Permissions and Micro Stores: What’s the Difference?

As you begin managing larger Company Store programs, you might find yourself in a position where you will need to manage multiple programs within one store. In other words, shoppers will need to have different experiences from one another but still be in the same store.

Common examples we see in this scenario:

  • Companies with Multiple Departments (Marketing, Executive)
  • Sports Teams (Football, Basketball)
  • School Districts (High School, Elementary School)
  • Hospital/Medical Organizations
  • Multiple, Small Clients that don’t require their own store

When your client approaches you with a store request similar to the examples above, you have two options to accommodate them. The first is utilizing Permissions Technology, which is a standard feature in Bright Sites. When using Permissions, users will need to log into the store to see the settings assigned to them. A Micro Store is a custom store configuration (add-on) which allows you to have multiple stores under one “anchor” Bright Sites store.

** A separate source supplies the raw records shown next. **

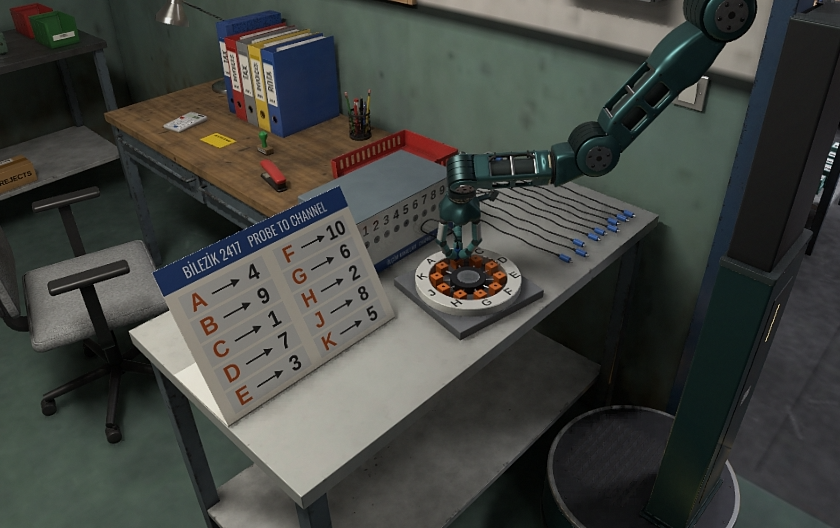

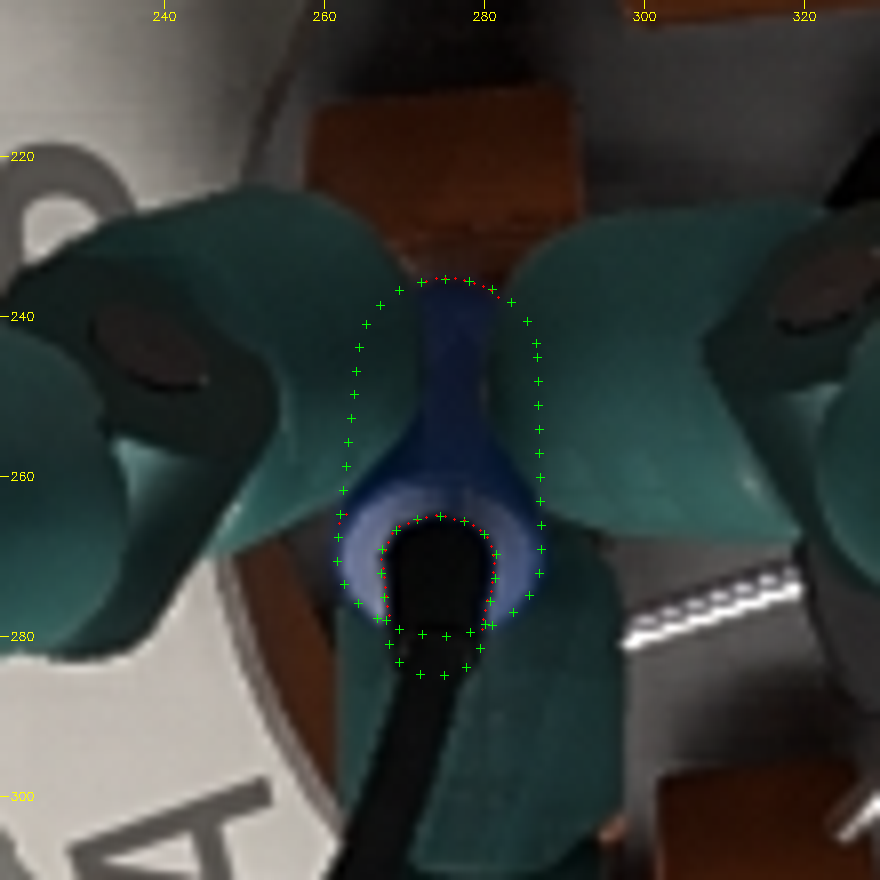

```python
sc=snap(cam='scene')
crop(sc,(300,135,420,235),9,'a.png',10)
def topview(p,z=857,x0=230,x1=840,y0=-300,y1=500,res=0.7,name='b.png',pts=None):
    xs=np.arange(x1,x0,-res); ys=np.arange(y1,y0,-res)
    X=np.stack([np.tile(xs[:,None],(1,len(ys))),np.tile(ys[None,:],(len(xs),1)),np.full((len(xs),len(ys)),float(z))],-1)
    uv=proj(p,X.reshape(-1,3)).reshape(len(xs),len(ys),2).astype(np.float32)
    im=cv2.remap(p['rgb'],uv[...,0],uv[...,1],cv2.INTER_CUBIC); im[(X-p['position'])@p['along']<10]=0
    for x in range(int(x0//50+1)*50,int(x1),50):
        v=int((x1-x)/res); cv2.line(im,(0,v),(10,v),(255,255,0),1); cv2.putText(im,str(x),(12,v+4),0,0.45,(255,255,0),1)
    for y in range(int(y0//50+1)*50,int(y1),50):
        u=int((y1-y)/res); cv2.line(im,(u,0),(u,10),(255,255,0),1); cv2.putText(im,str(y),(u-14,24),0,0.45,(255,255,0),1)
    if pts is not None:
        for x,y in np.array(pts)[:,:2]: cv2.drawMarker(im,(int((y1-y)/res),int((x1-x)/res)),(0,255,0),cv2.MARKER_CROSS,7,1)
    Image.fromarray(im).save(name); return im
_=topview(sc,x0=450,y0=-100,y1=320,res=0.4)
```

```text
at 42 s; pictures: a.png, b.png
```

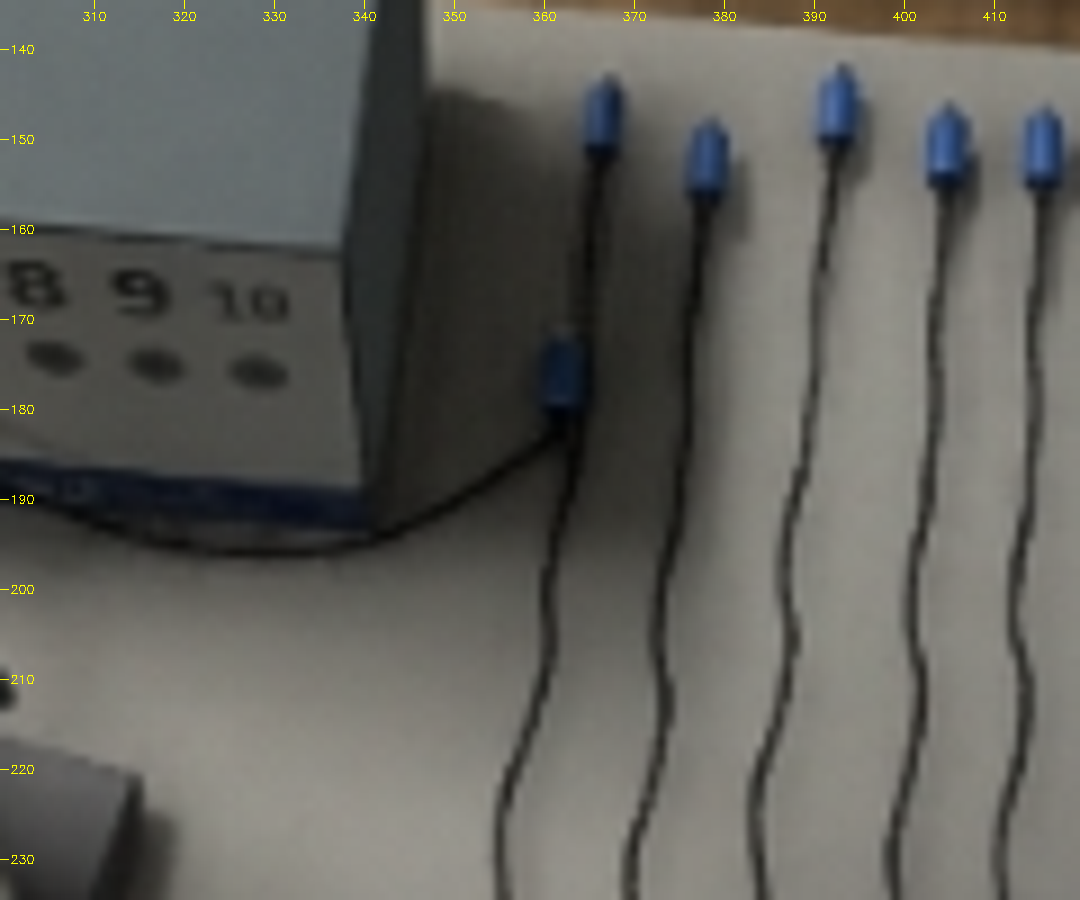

What are the similarities? Both Permissions and Micro Stores lets you control what the shopper can see and experience in the store such as categories/products, logos, payment methods, shipping methods, and administrative areas. Permissions and Micro Stores are based on group settings. For example, you can group users together based on their corporate department or school. When using Permissions or Micro Stores – everything is managed in one store including the products and the reports.

Now that we’ve got that covered, let’s talk about the differences between Permissions and Micro Stores.

Program Access

The biggest difference between the two lies in how the shoppers will access their program. In a Permissions Store, it is based on login. If the store is public, users can shop without an account; if the store is private, users are forced to log in upon arrival or checkout; if the store is a hybrid, it is a public store with login access for certain group permissions.  For example, if Joe from the Marketing Department needs to see the products available just for his department, once he logs into the store, he’ll be able to see those settings.

Store Access Example – Permissions

In a Micro Store, shoppers will access their program based on choice or code. They arrive on a landing page first and you have three options for allowing users to access their programs. The first is to allow the user to see all Micro Stores and enter without a passcode. The second is to allow all users to see all Micro Stores but need a passcode to enter their particular Micro Store. And the third option is to keep all Micro Stores private and require a passcode on the landing page.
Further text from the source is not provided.